Goa ecologists, miners oppose Centre’s proposed amendments to mining act
- Goa Mineral Ore Exporters Association (GMOEA), a body of mine owners, said they have written to the Centre expressing reservations over the proposed amendments.
The Goa mine workers and environmentalists have come together to oppose the proposed amendments to the Mines and Minerals Development (MMDR) Act, 1957, which gives the Centre powers to auction mines in states, terming it a step backwards.
In a series of communiques sent to the Union ministry of mines, the Goa Foundation has said the proposed amendments will “essentially enable the Center to force states to sell their family silver at a below-market price that the Center sets.”
The Central ministry sent out a notice asking stakeholders and the general public to comment on the proposed amendments, which, among other things, included provisions to transfer the statutory clearances of expired mining leases and allows the Centre to auction mines in case of difficulties faced by the states, a provision crucial to Goa since it has not been able to auction its mines despite passing of more than two years since the Supreme Court order to grant fresh mining leases.
Referring to mineral resources as a shared inheritance, owned by state governments as a trustee for the people, akin to the family silver, the Goa Foundation has said that ‘forcibly’ auctioning the mines at less than market value would amount to ‘cheating’.

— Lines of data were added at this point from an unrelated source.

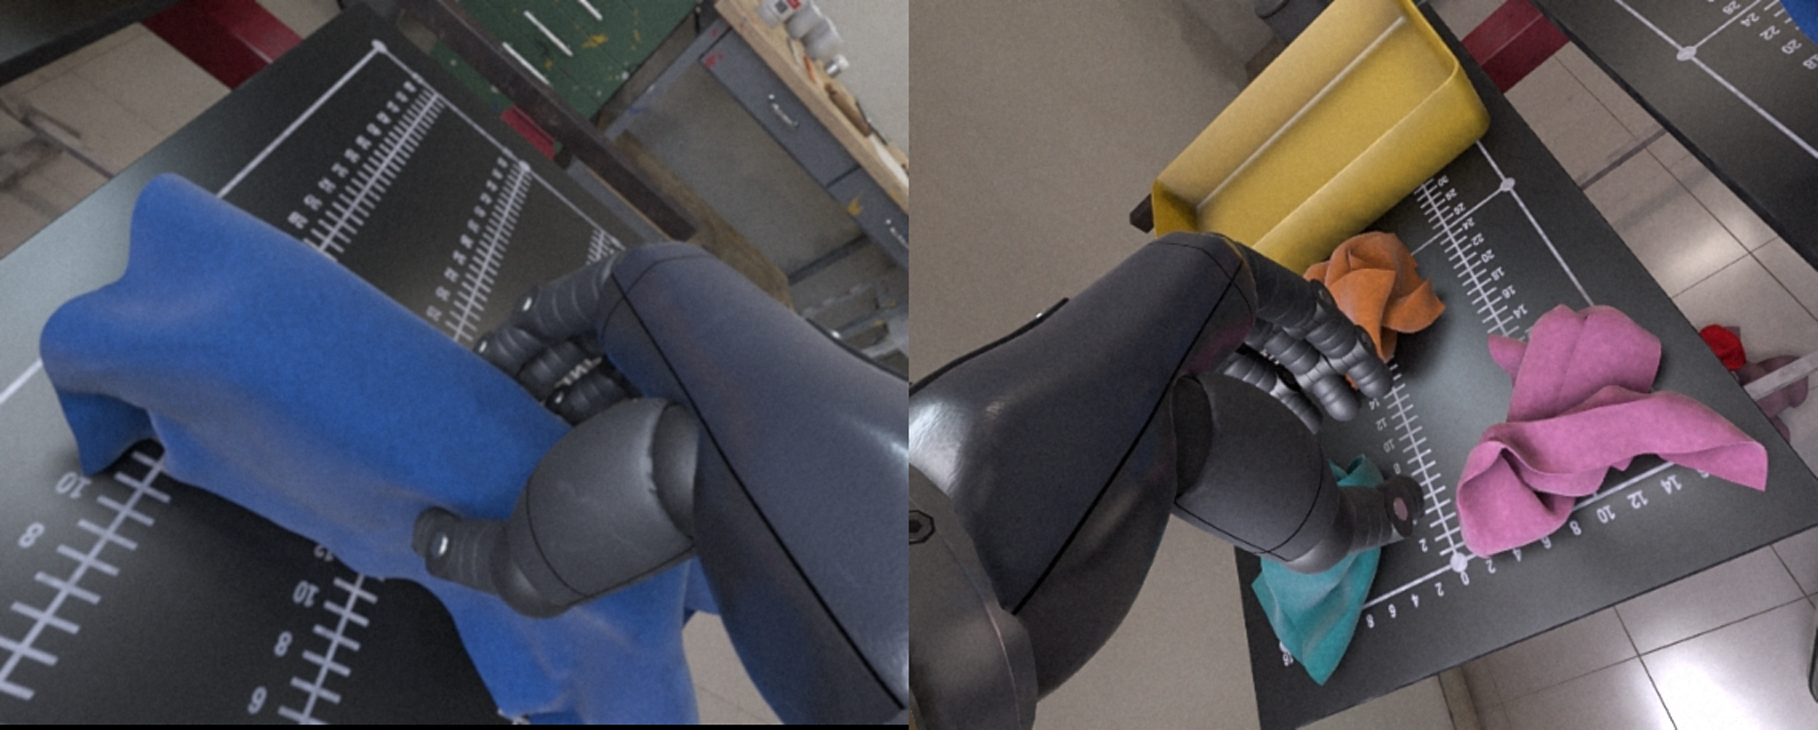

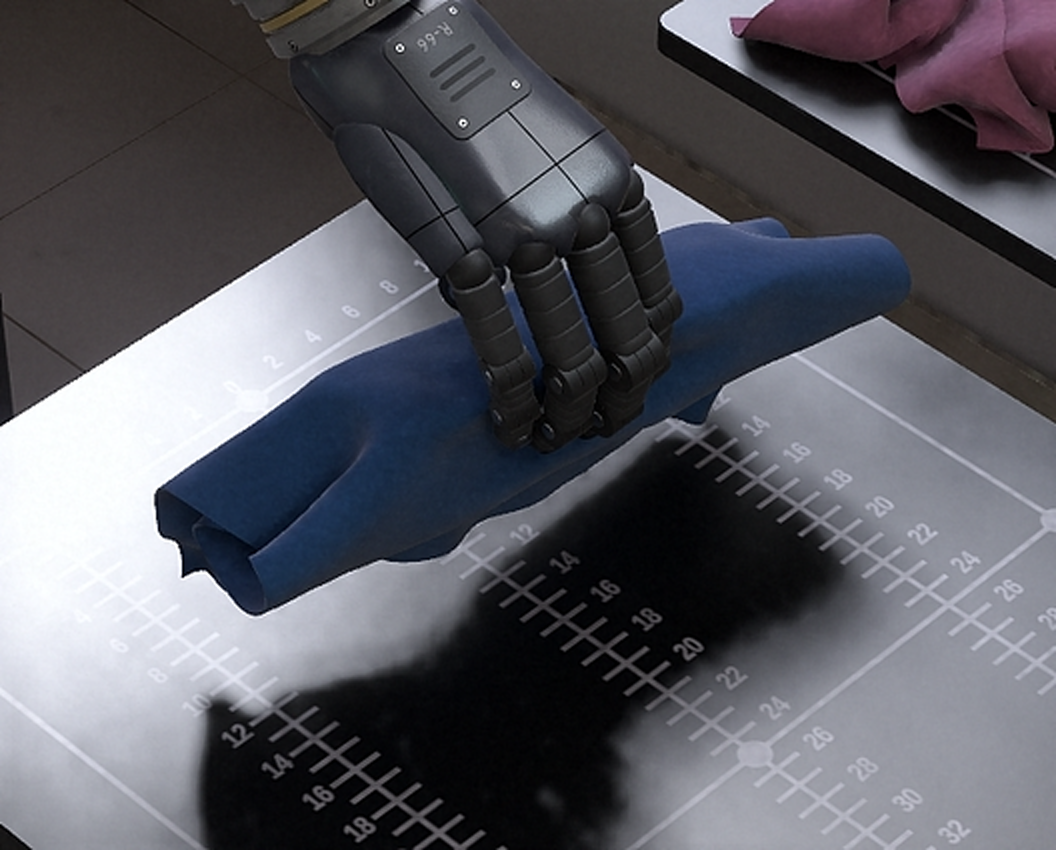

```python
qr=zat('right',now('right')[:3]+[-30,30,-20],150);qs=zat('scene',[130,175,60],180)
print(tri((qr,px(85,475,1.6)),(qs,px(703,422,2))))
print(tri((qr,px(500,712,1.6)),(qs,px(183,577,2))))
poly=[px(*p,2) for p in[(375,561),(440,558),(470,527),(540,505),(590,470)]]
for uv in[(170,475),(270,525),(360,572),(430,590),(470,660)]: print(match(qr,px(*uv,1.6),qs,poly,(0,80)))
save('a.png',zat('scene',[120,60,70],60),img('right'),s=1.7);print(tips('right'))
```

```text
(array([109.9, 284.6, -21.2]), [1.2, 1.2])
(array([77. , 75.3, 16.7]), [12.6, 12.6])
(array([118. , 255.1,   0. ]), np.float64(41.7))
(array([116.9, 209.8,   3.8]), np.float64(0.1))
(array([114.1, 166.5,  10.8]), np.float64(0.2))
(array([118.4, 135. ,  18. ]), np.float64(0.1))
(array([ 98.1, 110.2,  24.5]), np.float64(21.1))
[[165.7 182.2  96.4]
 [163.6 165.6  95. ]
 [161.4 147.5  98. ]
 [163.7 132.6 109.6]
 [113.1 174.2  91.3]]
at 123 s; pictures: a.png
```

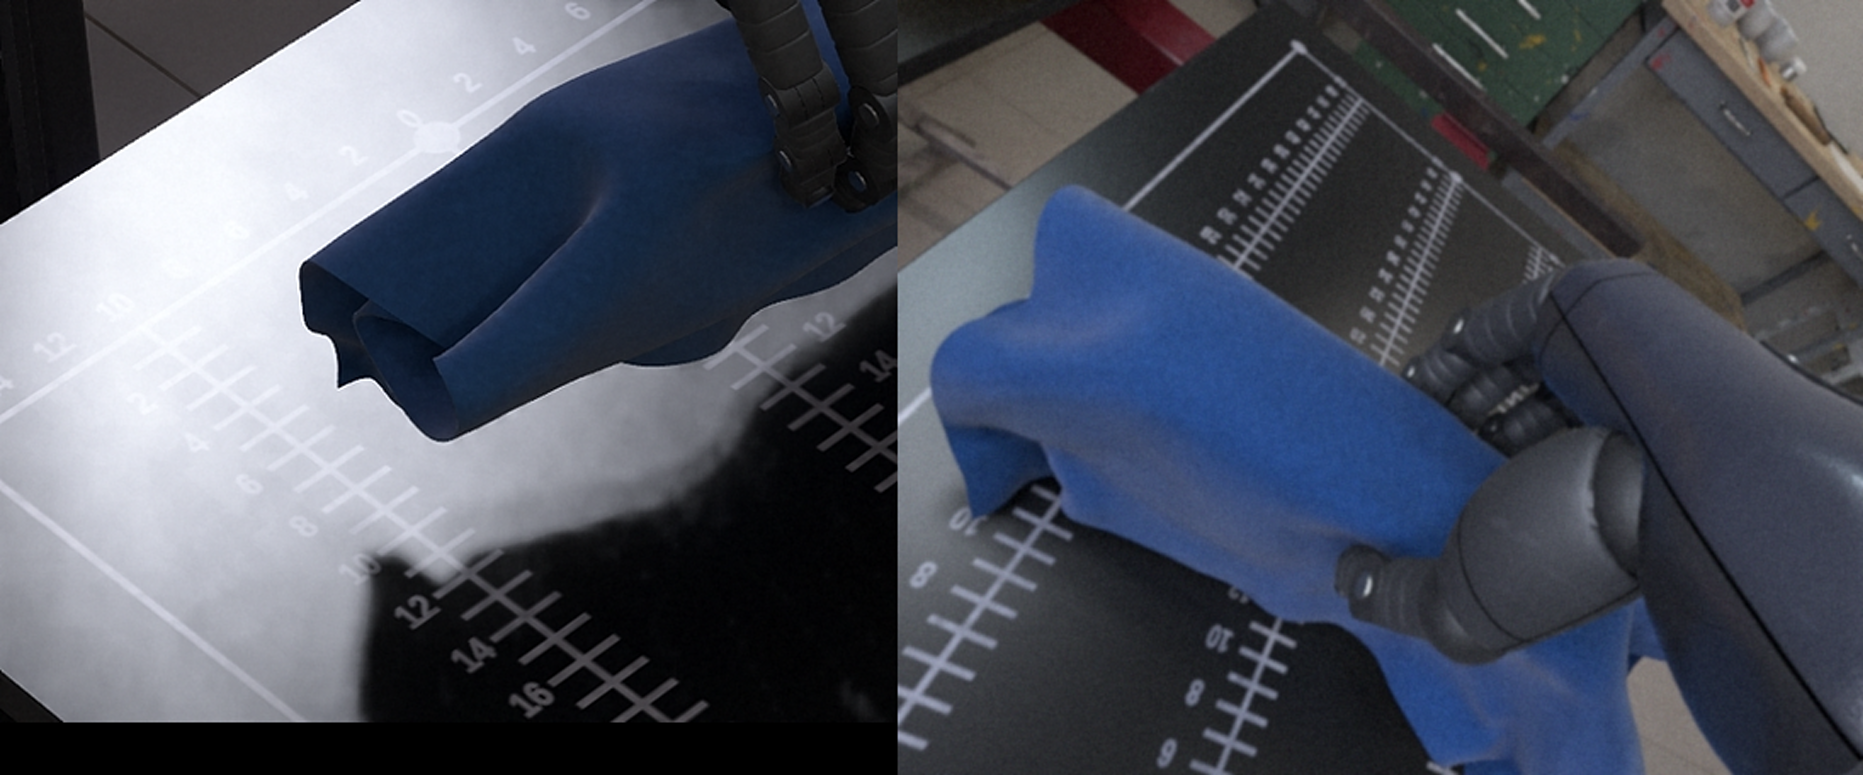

“How would states then fulfil their duties as public trustees to conserve the shared inherited mineral wealth if they have no control over if, when or how they sell their family silver? How would states meet intergenerational equity? These proposals violate the principle of subsidiarity and the federal structure of our Constitution,” Goa Foundation director Claude Alvares, said.
We urge state governments to urgently examine the consequences of these proposals on the federal structure of our Union, the constitutionality of these proposals, especially in light of their role as public trustees over the shared inheritance of mineral wealth on behalf of the people and future generations, he added further.
The Goa Mining People’s Front, a collective of mine worker unions, has however said that owing to Goa’s peculiar case unless the state’s legacy issues are resolved all attempts to resolve Goa’s mining impasse were bound to fail.
“A petition challenging the Union Government’s move to convert Goa’s mining concessions as granted by the Portuguese to mining leases is pending before the Supreme Court for the last two decades. Unless that matter is disposed of no progress can be made,” Puti Gaonkar the president of the GMPF, said.
“If the matter is resolved one way or another then the state or Central governments are free to proceed with the grant of fresh leases either through auction or any other means available,” Gaonkar said. “If any decision is taken prematurely, the existing mine owners will further seek to stay the process that could leave Goa’s mining in litigation for another ten years and further delay the restart,” he added.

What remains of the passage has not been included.